Friday, December 12, 2008

Getting the Bible right

Isn't that a real gotcha. It's so easy to misread the Bible, to forget to consider the context before putting forward some great pearl of wisdom :)
I was so pleased a while back when a young man who was attending to the sound system at church, remarked on a persons treatment of Matthew 18:20. They had made the common mistake of thinking of Matthew 18:20 as a definition of church. It had really irked him that they took made such a basic error.
Lest you think I am a little harsh about someone being mistaken about a passage of Scripture, let me just say I myself had made that very same mistake about Matt 18:20, and held it until corrected some 3 years later. I am thankful indeed to the person who pointed it out. It maybe of course that I am therefore particularly sensitive when this passage is interpreted incorrectly and that may be so, but it can still stand as a helpful warning to deal carefully with God's Word as read it.

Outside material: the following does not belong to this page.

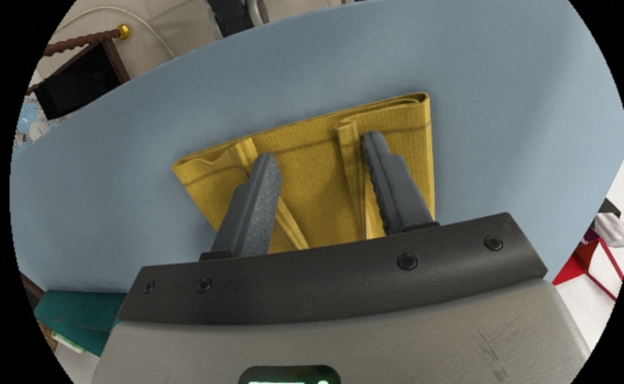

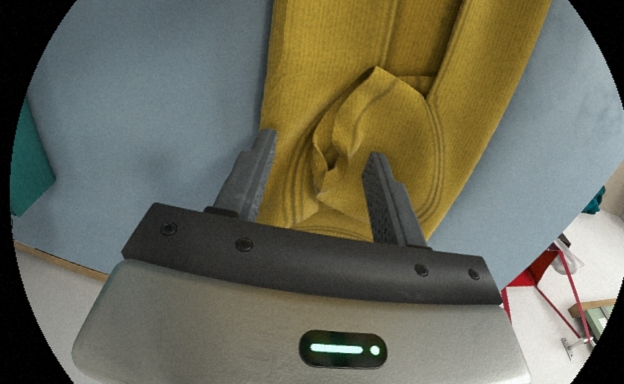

What the passage is speaking about is that of a brother sinning against you and refusing to repent, first in the personal one on one intervention, and then if he refuses to listen to you and two others, or even the "church" as the NIV puts it. Mt 18:17.
First of all, this word church is 'ekklesia' for which we later on derived the word church but it's basic meaning here is 'called out ones', used by the Greeks for an assembly or body of citizens gathered to discuss the affairs of state. At this point in the New Testament the Church in our common sense of Ephesians 3 which was a mystery in past ages, is not explicit, rather in the Gospels it is a gathered assembly around our Lord Jesus as his disciples. We must refrain from reading back into the Gospels what is later found in the epistles unless we have good warrant to do so.
This is why as Christians now, we take the epistles as our guide for what Church is and how it is to be ordered. What is the failure here is to take the Gospels seriously on their own account, failing to see what the Lord is teaching us through the Gospels. But more on that another time.

The second thing here is that Jesus is saying that he "Jesus will be with them" 18:20. Apart from the worthwhile inquiry as to Jesus association of himself and the reference about the Father in verse 19, what is primary here is that Jesus is saying that in context of judgment of a sinning brother he is involved! As Carson points out the "about anything" in verse 19 is better taken as "about any judicial matter" which fits with the argument of Matt 18. Then the point being made is that Jesus will be with the Judges who are here acting in the community of believers to deal properly with those that sin and refuse to repent.